Mais Paul, voyant l’avenir lourd de nuées qui pesait sur eux, s’était senti submergé par la colère. Il n’avait pu que dire :
« La religion regroupe nos forces. C’est notre mystique. »
« Tu cultives délibérément cette atmosphère. Tu ne cesses d’endoctriner. »
« C’est ce que vous m’avez appris. »
Mais, ce jour-là, elle avait été pleine de reproches et d’arguments. C’était le jour où le petit Leto devait être circoncis. Paul avait compris certaines des raisons de la mauvaise humeur de sa mère. Elle n’avait jamais accepté sa liaison, son « mariage de jeunesse » avec Chani. Mais Chani avait donné le jour à un fils Atréides et Jessica n’avait pu rejeter l’enfant et la mère.
Sous son regard, elle avait réagi et demandé : « Tu penses que je suis une mère anormale ? »
« Non, certainement. »
« Je vois bien la façon dont tu m’observes quand je suis avec ta sœur. Tu ne comprends pas ce qu’il en est à son propos. »
« Je sais pourquoi elle est différente. Elle n’était pas encore née mais faisait partie de vous quand vous avez transformé l’Eau de Vie. Elle…»
« Tu ne sais rien de cela ! »
Et Paul, soudain incapable d’exprimer la connaissance qu’il avait extraite du temps, n’avait pu que dire : « Je ne pense pas que vous soyez anormale. »
Elle avait vu alors son désarroi et dit : « Mon fils, il faut que tu saches. »
« Oui ? »
« J’aime ta Chani. Je l’accepte. »
Cela était réel, se dit-il. Ce n’était pas là une vision imparfaite qui serait modifiée par les tourbillons issus de la source même du temps.
Cette assurance lui donna une prise nouvelle sur le monde.
Des parcelles de réalité apparurent dans son rêve. Il sut brusquement qu’il se trouvait dans un hiereg, un camp du désert. Chani avait choisi le sable-farine pour dresser leur tente-distille, à cause de sa douceur.

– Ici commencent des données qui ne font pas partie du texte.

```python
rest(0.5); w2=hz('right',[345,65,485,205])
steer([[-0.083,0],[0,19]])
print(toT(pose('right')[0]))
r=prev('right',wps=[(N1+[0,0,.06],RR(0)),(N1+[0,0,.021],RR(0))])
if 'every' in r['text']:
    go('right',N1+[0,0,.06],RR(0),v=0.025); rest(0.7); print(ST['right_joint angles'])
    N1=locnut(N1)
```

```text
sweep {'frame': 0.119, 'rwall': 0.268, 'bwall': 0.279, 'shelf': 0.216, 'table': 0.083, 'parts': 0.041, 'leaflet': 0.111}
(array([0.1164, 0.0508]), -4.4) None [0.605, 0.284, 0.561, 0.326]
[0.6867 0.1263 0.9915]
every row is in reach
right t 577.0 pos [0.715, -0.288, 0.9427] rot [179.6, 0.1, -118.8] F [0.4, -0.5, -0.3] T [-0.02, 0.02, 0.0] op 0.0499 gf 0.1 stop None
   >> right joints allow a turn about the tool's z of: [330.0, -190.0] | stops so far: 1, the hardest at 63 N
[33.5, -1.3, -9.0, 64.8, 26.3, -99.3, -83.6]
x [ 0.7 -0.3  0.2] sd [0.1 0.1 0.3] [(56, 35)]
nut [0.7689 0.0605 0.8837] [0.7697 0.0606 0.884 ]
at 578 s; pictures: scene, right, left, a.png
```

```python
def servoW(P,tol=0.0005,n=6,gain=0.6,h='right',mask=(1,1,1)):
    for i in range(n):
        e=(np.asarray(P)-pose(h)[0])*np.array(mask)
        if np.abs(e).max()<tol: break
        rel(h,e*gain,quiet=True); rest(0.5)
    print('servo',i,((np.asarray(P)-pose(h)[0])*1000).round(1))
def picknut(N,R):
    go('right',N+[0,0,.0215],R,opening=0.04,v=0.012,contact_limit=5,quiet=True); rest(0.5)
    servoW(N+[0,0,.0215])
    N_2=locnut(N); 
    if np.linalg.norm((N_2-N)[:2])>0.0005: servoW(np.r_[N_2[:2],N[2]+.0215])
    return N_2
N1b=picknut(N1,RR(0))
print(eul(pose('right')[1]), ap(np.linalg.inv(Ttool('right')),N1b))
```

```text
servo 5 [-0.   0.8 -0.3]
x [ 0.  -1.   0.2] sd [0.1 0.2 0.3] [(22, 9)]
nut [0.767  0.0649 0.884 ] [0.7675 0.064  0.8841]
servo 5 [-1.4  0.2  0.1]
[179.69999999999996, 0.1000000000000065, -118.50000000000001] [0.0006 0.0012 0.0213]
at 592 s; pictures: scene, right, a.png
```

Cela ne pouvait signifier qu’une chose : Chani n’était pas loin. Chani sa sihaya, douce comme le printemps du désert, Chani qui était revenue des palmeraies du sud lointain.
A présent, il se souvenait d’un chant de sable qu’elle avait choisi à l’heure du sommeil.
« Ô mon âme,
Dédaigne le Paradis cette nuit
Et par Shai-hulud je te promets
Que tu t’en iras là-bas,
Soumis à mon amour. »
Et puis, elle avait chanté la chanson de marche qui, sur le sable, unissait les amoureux, et dont le rythme était comme le frottement des dunes sous leurs pas :
« Souffle sur moi tes silences,
Et je m’approche.
Chuchote-moi tes désirs,
Et tes souffrances.
Chante pour moi tes rêves,
Et je te siffle mes pensées.
Murmure dans ton sommeil,
Et je délire dans mes jours…»
Dans une autre tente, quelqu’un avait tiré quelques accords d’une balisette. Il avait alors pensé à Gurney Halleck. Il avait entrevu son visage dans un groupe de contrebandiers, mais Gurney, lui, ne l’avait pas vu, ou n’avait pas voulu le voir de peur de remettre les Harkonnens sur la piste du fils du Duc qu’ils avaient assassiné.
Mais le style de celui qui jouait cette nuit-là, le jeu délié des doigts sur la balisette éveillaient un nom dans la mémoire de Paul. Celui de Chatt le Sauteur, capitaine des Fedaykin, les commandos de la mort qui veillaient sur Muad’Dib.
Nous sommes dans le désert, se souvint-il. Dans l’erg central, au-delà des patrouilles Harkonnens. Je suis ici pour marcher dans le sable, attirer le faiseur et réussir à le monter afin de prouver que je suis totalement fremen.
Maintenant, il sentait à sa ceinture le krys et le pistolet maula. Et, tout autour de lui, il percevait le silence.